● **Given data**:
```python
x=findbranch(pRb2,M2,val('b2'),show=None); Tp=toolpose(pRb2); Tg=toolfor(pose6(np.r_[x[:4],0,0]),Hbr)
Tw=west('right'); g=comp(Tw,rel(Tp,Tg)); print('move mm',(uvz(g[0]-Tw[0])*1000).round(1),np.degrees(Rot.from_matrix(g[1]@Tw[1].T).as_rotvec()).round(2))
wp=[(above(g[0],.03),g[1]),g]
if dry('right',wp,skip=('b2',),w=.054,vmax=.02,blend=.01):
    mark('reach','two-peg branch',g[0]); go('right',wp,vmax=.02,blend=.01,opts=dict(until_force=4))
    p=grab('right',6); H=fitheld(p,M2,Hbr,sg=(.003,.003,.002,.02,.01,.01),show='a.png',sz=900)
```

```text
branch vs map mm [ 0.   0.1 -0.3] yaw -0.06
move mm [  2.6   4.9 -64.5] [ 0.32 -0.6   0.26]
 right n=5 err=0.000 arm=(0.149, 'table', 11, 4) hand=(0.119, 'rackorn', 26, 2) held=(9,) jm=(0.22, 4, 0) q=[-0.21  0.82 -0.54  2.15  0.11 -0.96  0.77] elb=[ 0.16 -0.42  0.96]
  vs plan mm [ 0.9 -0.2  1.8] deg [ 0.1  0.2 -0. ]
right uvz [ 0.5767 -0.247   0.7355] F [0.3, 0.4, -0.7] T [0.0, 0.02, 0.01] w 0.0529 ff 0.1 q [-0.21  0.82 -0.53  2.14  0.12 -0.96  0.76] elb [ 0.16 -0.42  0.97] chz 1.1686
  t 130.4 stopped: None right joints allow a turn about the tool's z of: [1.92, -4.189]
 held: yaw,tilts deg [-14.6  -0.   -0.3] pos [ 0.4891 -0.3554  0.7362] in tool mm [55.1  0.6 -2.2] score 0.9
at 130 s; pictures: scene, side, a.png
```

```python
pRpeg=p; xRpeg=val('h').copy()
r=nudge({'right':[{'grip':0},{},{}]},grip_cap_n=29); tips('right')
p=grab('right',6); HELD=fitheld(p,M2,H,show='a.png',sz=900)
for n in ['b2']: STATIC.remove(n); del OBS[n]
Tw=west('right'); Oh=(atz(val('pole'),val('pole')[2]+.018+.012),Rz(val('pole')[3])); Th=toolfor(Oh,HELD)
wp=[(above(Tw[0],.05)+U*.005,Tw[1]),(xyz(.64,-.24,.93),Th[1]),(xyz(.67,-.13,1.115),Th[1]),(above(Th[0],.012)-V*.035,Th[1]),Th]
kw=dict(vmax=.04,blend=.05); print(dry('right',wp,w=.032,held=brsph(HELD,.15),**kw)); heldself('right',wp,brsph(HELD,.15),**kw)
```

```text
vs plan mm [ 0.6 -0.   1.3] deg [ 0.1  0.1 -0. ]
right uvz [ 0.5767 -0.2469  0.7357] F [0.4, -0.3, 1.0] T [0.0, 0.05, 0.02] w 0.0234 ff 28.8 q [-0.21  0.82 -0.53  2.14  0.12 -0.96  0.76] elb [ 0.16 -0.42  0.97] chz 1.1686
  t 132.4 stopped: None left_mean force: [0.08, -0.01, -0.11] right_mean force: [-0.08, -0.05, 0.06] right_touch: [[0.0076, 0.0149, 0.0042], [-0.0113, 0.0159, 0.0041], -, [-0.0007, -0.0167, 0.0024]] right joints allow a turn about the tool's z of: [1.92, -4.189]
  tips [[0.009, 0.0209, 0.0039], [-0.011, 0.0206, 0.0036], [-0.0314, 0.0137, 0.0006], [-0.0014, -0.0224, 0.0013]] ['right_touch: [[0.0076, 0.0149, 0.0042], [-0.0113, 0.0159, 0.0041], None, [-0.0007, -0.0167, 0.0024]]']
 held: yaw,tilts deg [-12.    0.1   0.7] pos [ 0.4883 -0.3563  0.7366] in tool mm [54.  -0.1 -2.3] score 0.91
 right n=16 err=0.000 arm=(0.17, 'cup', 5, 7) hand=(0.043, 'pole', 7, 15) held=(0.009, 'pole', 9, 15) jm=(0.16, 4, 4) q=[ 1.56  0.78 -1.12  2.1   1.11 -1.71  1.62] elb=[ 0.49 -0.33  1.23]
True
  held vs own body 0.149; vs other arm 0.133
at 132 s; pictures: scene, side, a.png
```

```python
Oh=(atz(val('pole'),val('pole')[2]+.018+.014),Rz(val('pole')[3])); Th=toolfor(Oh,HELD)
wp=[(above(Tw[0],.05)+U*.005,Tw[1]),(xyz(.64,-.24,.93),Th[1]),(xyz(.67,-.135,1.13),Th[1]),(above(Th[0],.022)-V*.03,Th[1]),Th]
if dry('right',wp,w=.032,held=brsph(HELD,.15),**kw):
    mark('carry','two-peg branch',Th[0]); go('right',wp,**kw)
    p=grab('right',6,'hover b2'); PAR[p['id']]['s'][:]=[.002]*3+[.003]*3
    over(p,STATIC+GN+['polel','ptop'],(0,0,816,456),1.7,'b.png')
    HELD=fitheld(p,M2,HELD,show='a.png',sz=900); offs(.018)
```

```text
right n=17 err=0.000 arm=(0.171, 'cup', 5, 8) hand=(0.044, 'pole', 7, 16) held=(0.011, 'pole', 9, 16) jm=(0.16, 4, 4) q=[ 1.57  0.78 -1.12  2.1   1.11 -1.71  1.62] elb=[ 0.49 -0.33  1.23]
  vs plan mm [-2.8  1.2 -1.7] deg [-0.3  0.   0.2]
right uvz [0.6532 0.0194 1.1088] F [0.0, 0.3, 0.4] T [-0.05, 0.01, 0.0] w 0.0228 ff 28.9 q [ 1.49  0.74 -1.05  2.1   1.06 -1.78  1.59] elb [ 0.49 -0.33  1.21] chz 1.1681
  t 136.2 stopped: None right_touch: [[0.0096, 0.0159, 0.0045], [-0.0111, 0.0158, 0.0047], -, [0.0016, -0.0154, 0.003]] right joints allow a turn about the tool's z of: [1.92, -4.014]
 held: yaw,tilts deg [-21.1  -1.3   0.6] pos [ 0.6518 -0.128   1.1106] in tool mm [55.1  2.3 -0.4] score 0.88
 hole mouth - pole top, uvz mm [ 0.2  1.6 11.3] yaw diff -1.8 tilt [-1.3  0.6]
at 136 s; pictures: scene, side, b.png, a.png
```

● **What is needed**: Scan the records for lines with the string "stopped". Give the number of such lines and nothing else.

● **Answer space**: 3